We interpret this remedial scheme to permit the landlord to recoup any attorney's fee he incurs in an eviction proceeding against a defaulting tenant under circumstances in which the premises are relet prior to the defaulting tenant's satisfaction of outstanding rent and added rent. The landlord's entitlement to an attorney's fee in the eviction proceeding falls within the definition of “added rent” in such circumstances because it is a charge which the tenant “may be required to pay,” albeit indirectly. Throughout the eviction process, the tenant remains liable for rent and added rent due for the remainder of the unexpired term, and if the apartment is relet during that term, the landlord is potentially made whole for all legal fees and expenses incurred in “getting possession” of the apartment by lawsuit, over and above the rent and added rent still due and owing from the tenant.
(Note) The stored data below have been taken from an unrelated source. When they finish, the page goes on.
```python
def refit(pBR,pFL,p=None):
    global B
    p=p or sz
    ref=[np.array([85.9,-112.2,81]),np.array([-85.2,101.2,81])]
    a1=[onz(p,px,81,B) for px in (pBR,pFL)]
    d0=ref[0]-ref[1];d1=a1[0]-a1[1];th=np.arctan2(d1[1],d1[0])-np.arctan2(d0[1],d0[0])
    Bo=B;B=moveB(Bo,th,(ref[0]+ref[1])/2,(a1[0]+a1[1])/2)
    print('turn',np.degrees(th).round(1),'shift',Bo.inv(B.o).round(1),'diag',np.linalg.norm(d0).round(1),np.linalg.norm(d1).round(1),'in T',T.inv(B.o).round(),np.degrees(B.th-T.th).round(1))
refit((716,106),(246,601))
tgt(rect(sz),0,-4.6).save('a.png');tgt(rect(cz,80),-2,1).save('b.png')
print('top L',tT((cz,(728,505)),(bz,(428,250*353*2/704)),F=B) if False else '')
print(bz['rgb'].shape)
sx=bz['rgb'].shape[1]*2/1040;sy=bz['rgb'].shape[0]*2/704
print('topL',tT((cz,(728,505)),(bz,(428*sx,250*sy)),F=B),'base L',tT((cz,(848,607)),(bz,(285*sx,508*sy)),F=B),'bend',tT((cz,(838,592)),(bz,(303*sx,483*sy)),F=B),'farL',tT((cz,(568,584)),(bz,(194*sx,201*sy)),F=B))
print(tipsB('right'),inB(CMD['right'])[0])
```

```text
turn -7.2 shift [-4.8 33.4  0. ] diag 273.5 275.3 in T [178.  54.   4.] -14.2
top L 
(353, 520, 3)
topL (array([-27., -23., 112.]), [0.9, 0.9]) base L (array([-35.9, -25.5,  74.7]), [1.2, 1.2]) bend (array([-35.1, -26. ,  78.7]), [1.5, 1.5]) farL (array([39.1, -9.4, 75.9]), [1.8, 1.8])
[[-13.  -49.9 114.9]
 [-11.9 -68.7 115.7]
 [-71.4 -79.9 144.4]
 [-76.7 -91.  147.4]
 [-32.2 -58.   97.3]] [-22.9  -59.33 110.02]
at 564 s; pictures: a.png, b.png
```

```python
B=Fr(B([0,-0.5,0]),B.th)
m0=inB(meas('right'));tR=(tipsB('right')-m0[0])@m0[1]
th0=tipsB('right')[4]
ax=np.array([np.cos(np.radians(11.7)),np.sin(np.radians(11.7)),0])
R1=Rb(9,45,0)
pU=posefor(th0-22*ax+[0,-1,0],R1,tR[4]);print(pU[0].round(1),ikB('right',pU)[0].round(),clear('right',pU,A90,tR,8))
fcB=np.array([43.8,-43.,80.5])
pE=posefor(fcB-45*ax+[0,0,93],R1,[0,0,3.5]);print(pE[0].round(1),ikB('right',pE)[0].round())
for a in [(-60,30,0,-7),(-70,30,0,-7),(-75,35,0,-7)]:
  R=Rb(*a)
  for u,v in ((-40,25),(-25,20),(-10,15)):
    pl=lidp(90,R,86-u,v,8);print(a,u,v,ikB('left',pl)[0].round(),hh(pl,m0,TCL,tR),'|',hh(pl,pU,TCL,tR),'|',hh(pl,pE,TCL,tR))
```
Given this interpretation of paragraph 16, we must determine whether it triggers the implied covenant in the tenant's favor under section 234. While paragraph 16 is not an all-inclusive attorney's fee provision, it does permit the landlord, under the circumstances described, to recover an attorney's fee incurred in litigation occasioned by the tenant's failure to perform an obligation set forth in a covenant of the lease. Paragraph 16, thus, literally fits within the language of the first prong of section 234, since it does “provide that in any action or summary proceeding the landlord may recover attorneys'

fees and/or expenses incurred as the result of the failure of the tenant to perform any covenant or agreement contained in such lease.” Use of the permissive word “may” in section 234 indicates that an attorney's fee provision in the lease will trigger the implied covenant even if it does not mandate the landlord's full recovery of his or her attorney's fee under every set of circumstances in which the parties litigate the tenant's alleged default under the lease. The word “recover” in section 234 indicates that the triggering lease provision must simply establish a method by which the landlord may recover his or her attorney's fee; the lease provision need not expressly require a court order awarding the attorney's fee or the tenant's direct payment of the fee to the landlord. Moreover, where, as here, the tenant seeks the benefit of the implied covenant after successfully defending a proceeding alleging his or her breach of the lease, nothing in section 234 requires the court, in determining the tenant's motion, to engage in a speculative analysis of hypothetical circumstances to determine if the landlord would have, in fact, recovered his or her attorney's fee under the subject lease provision had he or she prevailed in the lawsuit. Accordingly, paragraph 16 is an attorney's fee provision in favor of the landlord which satisfies the first prong of section 234 and, thus, triggers the implied covenant in favor of the tenant.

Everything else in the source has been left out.